The paper is based on the following idea: if a string of words appears multiple times in the corpus but with different annotations, the longer the string of words, the more likely it's an error. I'll say this again because it's the main point: (long) repeated stretches of words have no reason to have different parts of speech. That would mean we might encounter a sentence like the following:
John is currently spending thirty/noun days in the hole .And 3000 sentences later, we find (because it just happens to be the catchphrase of the day in my hypothetical world where Humble Pie songs are constantly alluded to -- real examples to follow):
John is currently spending thirty/adjective days in the hole .Even if I can't decide if thirty is a noun or an adjective, I know there's no reason it should differ between these two sentences. You may not think it's a brilliant idea, but no one else has done it that we could find. Plus, it seems to work. So, that's nice.
So, for example, shares really could be a noun or a verb, but if it appears inside the same 134 words which appear twice in the corpus -- once as a verb, once as a noun -- then it is likely that one of these is wrong. Or to take a real example, sold could be a past tense verb (VBD) or a past participle (VBN) (i.e. the difference between John sold/VBD his house. and John has sold/VBN his house.) But when it appears as the 84th word in a stretch of 103 words that appears 3 times in the corpus, it's definitely one or the other.
Results of the Monday , October 30 , 1989 , auction of short-term U.S. government bills , sold at a discount from face value in units of $ 10,000 to $ 1 million
Whatever the right tag is (past participle (VBN) in this case), there's no reason we would tag it one way one time and another way another time.
As you can also see, this corpus is quite fascinating! (It's old Wall Street Journal text from the late 1980s/early 1990s.)
And that's basically it. Well, there's a lot more to it, but that's the basic insight. Here's a shorter real example. The following stretch of 10 words appears 32 times in the corpus:
. In New York Stock Exchange composite trading yesterday ,
Out of these 32 times, the word composite appears 24 times as an adjective and 8 times as a noun. I don't remember which one is correct, but it's clear that one of them is wrong. (I think adjective is right.) That is, there's no reason to think composite is a noun sometimes in composite trading and sometimes an adjective.
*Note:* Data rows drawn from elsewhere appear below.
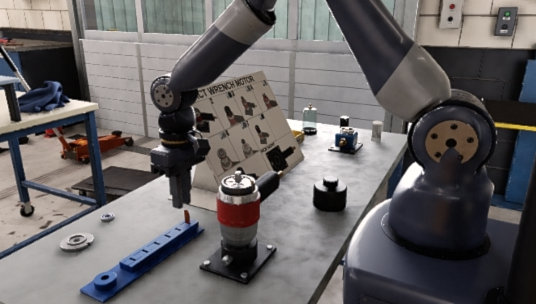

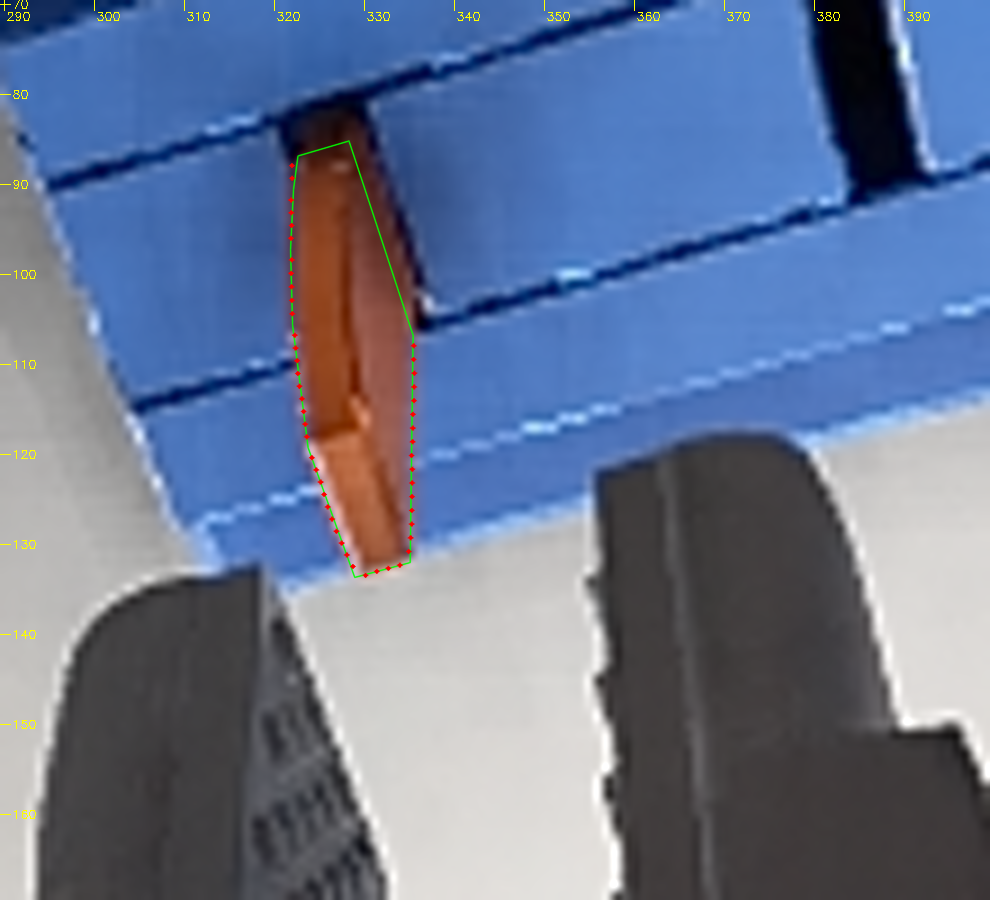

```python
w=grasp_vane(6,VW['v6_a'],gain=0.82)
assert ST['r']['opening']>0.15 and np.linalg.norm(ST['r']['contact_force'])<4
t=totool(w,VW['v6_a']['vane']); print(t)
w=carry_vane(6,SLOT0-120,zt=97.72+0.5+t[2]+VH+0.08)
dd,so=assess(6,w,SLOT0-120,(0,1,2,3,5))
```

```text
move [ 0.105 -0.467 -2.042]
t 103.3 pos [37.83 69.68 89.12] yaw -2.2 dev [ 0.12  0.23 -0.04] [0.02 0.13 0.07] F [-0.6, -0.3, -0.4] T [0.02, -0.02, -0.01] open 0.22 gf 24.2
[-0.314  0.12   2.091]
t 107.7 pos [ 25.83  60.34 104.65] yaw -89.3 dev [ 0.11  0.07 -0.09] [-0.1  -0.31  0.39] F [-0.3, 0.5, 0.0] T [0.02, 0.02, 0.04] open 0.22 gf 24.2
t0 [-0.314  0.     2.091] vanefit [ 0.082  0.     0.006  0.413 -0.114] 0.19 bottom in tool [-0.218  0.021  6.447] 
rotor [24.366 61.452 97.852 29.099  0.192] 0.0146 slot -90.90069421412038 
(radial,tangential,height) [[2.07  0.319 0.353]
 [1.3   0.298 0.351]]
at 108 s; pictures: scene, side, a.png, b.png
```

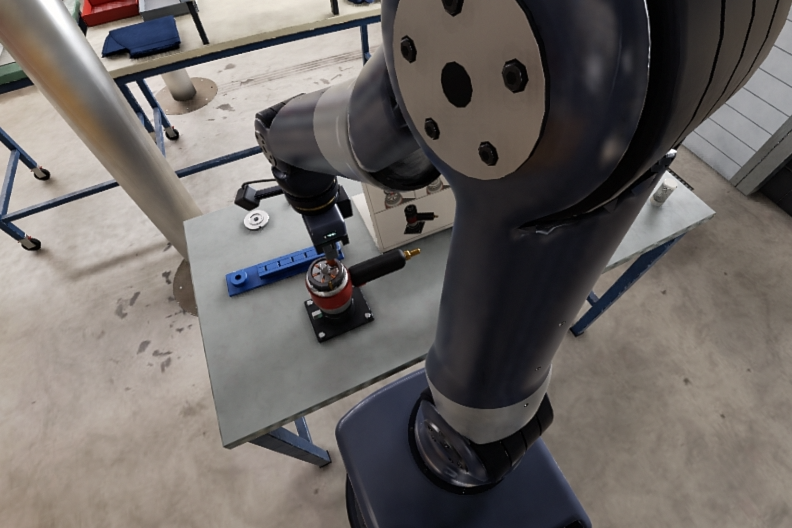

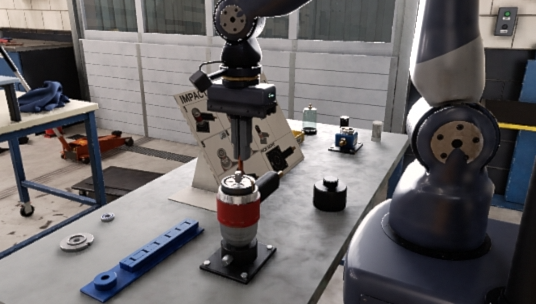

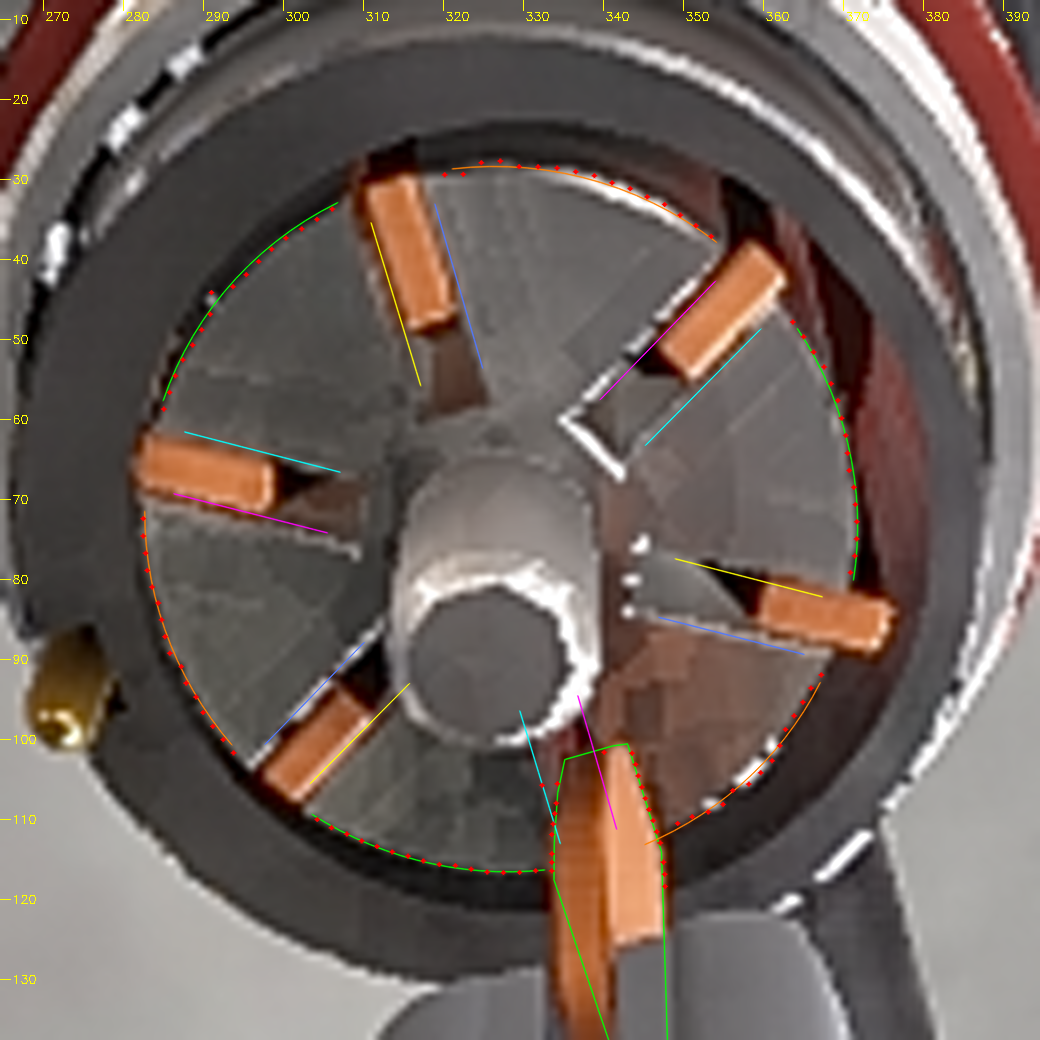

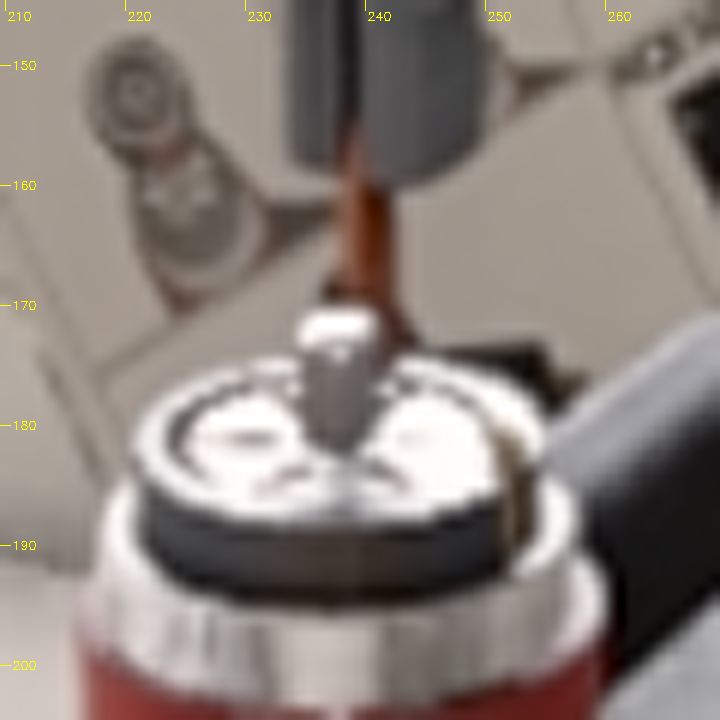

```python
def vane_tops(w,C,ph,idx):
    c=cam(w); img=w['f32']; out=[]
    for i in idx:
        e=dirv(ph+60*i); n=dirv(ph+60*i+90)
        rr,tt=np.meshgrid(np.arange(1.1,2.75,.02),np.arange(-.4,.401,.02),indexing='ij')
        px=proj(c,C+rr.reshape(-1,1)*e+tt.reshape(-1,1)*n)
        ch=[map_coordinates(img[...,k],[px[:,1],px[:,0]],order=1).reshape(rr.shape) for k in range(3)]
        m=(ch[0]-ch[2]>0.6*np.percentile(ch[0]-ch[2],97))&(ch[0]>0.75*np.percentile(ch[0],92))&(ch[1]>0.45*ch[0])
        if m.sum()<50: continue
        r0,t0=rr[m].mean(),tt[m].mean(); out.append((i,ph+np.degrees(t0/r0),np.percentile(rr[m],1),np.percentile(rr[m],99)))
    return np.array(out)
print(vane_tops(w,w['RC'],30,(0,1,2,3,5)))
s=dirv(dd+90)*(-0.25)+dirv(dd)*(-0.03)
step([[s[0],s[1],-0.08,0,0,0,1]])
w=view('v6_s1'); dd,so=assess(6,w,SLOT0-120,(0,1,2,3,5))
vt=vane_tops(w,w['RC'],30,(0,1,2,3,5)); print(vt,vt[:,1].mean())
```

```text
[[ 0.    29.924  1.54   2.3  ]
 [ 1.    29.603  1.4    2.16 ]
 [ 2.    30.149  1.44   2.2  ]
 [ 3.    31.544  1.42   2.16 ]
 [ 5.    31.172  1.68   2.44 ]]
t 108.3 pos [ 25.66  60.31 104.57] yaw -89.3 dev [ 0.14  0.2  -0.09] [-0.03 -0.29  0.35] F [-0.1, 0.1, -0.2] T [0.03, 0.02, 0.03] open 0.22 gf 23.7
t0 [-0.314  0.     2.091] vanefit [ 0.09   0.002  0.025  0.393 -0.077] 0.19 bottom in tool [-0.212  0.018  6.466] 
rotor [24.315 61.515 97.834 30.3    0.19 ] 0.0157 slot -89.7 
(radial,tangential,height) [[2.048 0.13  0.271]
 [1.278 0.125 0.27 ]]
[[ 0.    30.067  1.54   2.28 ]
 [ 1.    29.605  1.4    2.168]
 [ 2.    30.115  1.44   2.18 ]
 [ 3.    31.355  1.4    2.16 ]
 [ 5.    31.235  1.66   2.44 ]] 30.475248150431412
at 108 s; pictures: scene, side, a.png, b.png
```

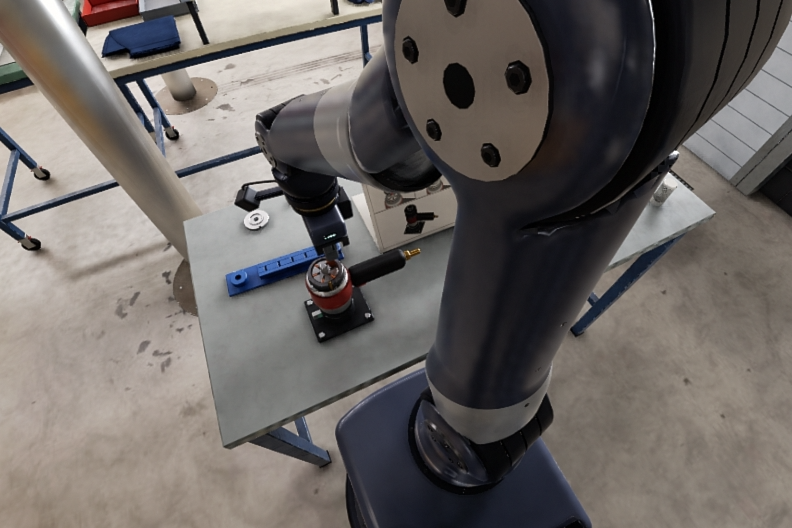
The longest such stretch is 224 words (it appears twice in the corpus), and it has 10 different errors in it -- that was kind of surprising, but I guess newspapers can be repetitive.
I think we also have a cool way to calculate these long stretches, but I think the paper is rather clear on that point. And by now you've graduated to linguistics research paper level.
So, now when someone asks, "What was Markus' paper about?", you can say, "I don't know, something about words." But I did what I could.